Ups! Aku berani ngomong kayak gitu! Ah, biar aja, deh. Udah tanggung.

Kirana sedikit senang melihat kemajuan dirinya sendiri yang berani berbicara begitu pada Elang.

"Tenang, Kiran. Kamu masih punya utang padaku. Nanti malam, kamu harus mulai bikin batik, ya. Buat gantiin batik yang waktu itu kamu rusakin," Elang berbalik sebentar dan melontarkan kata-kata ini. Kali ini, dia sambil tersenyum penuh arti.

Sebuah pengharapan. Itu yang Kirana tangkap dari senyum Elang.

"Eh, eh, nggak bisa, Lang! Malam ini aku mau ajak Kirana minum choco blended di kafe. Mau kuajak rapat soal acara sekolah," Addo langsung menyanggah.

Elang tertawa kecil. "Kalau begitu, tanya Kiran langsung aja, deh. Biar dia yang milih, mau bareng kamu atau aku. Oke?"

Tubuh menjulang itu pun meninggalkan ruang makan.

Kirana nyaris terpekik. Dia senang Elang begitu yakin dirinya lebih memilih Elang. Itu berarti setidaknya Elang tahu bahwa Kirana senang berada di dekatnya. Tapi ... ah, pemuda yang satu ini. Mau apa sih, dia?

"Jadi, kamu ke sini cuma mau ngajak aku pergi? Ngapain sih, Do?" Kirana duduk di kursi makan. Vanes menyusul duduk di samping Kirana.

"Iya, Do, rajin amat sih, ke sini untuk urusan yang nggak penting," timpal Vanes.

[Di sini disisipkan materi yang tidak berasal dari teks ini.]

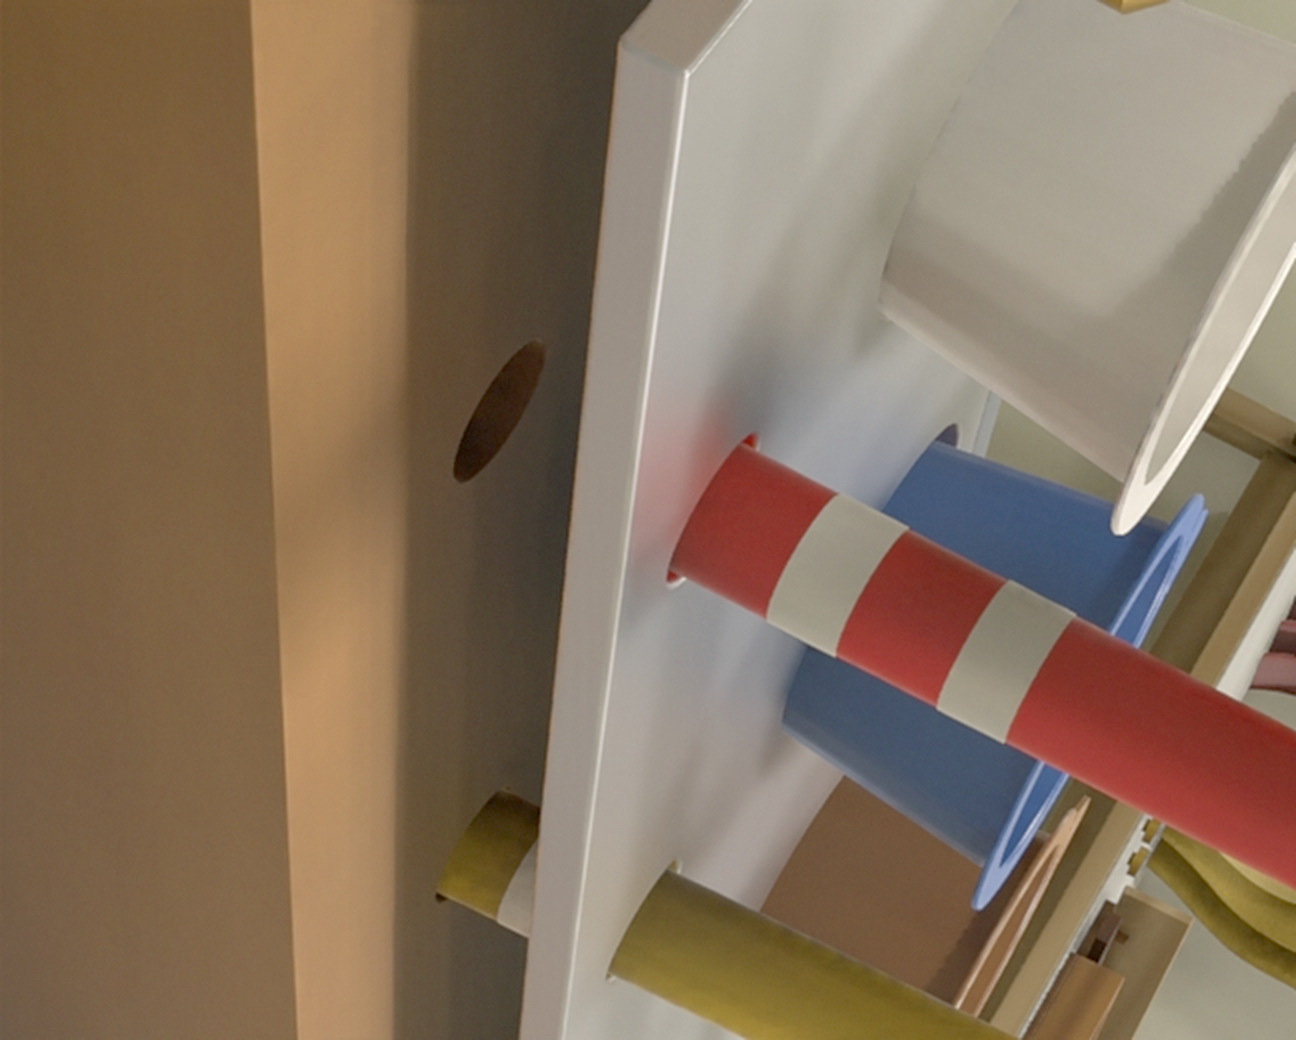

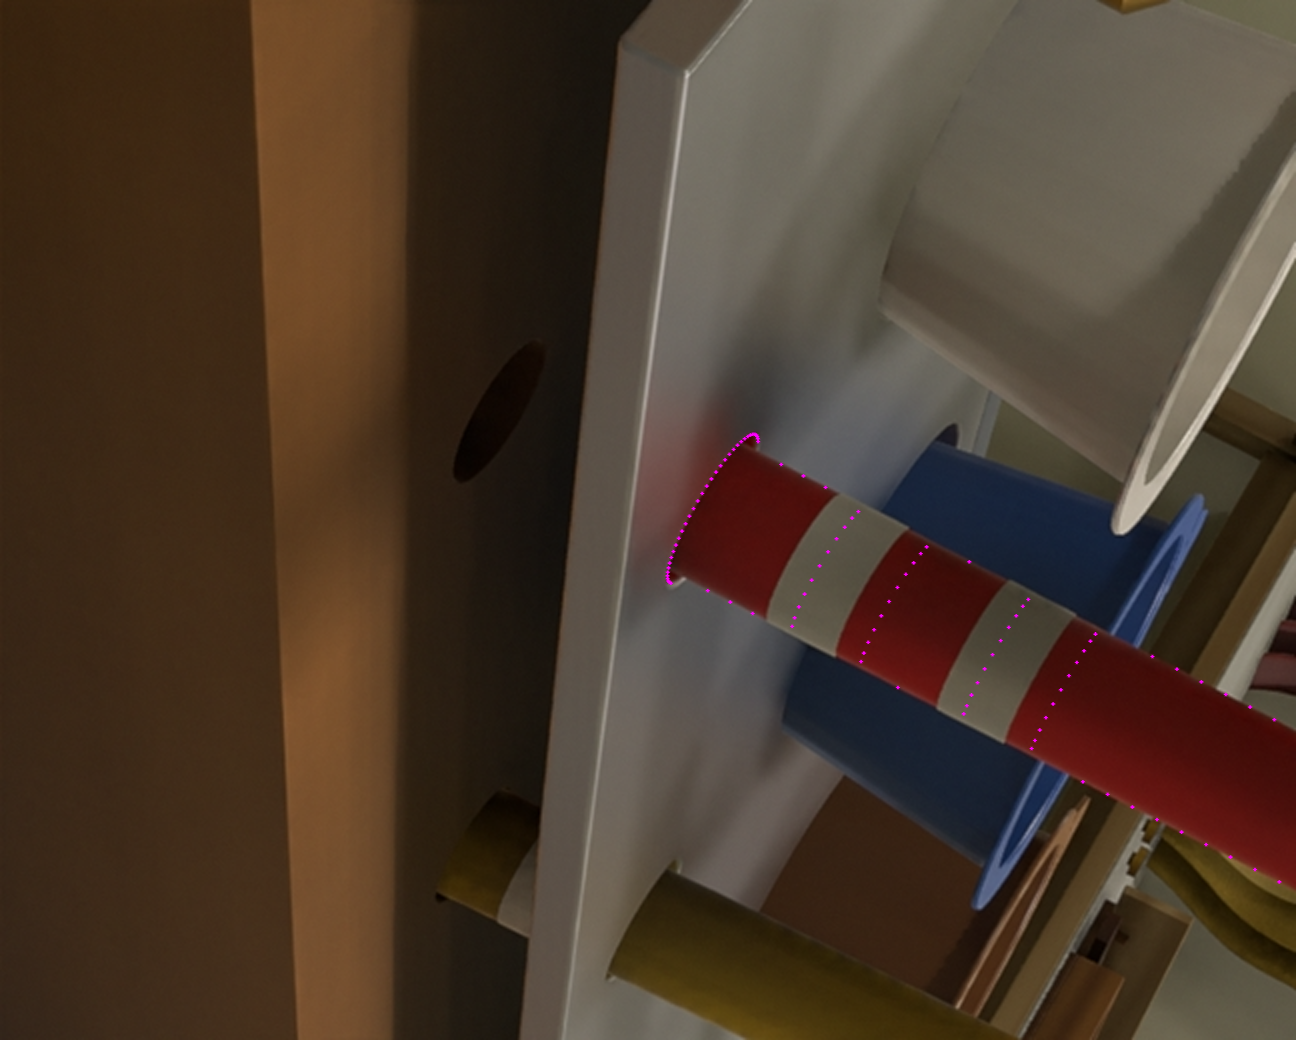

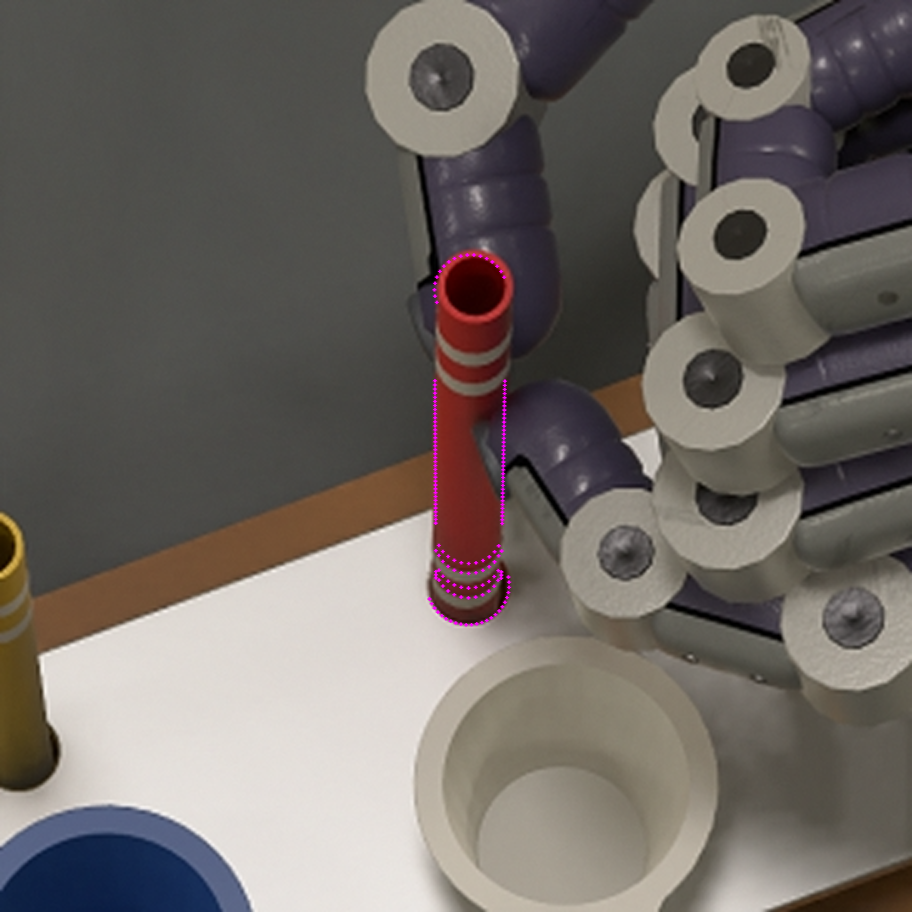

"Siapa bilang nggak penting?" Addo menarik kursi makan lalu duduk tanpa diminta. "Ini soal sekolah kita. Aku kan, Ketua OSIS, jadi aku harus peduli," kata Addo, sok penting.

Kirana mengedikkan bahu. "Tapi, ini kan, bukan di sekolah. Urusan sekolah ya diurusin di sekolah aja."

Vanes mengangguk-angguk.

"Kiran, nggak usah mbantah aku, deh. Yuk, jalan sekarang! Mumpung belum malam. Aku nggak mau disalahin sama orangtua kamu kalau aku nanti ngantar pulangnya kemalaman," kata Addo.

"Ihh, maksa banget, sih? Maaf ya, Do. Kamu kan, tadi dengar sendiri, aku harus ketemu Elang malam ini," hati Kirana berdesir saat mengatakan harus-ketemu-Elang-malam-ini.

Serius, nih, aku beneran akan ketemu Elang malam ini? Tadi Elang bercanda nggak, sih?

Addo terdiam. Bukan Addo namanya kalau menyerah begitu saja.

"Ya udahlah, Do, kita balik aja. Urusan aku udah selesai. Kamu juga, kan?" bujuk Vanes.

Addo menggeleng. Tiba-tiba matanya berbinar dan senyumnya mengembang. Pemuda itu menjentikkan jari.

"Kamu boleh ketemuan sama Elang nanti malam, tapi aku temanin!"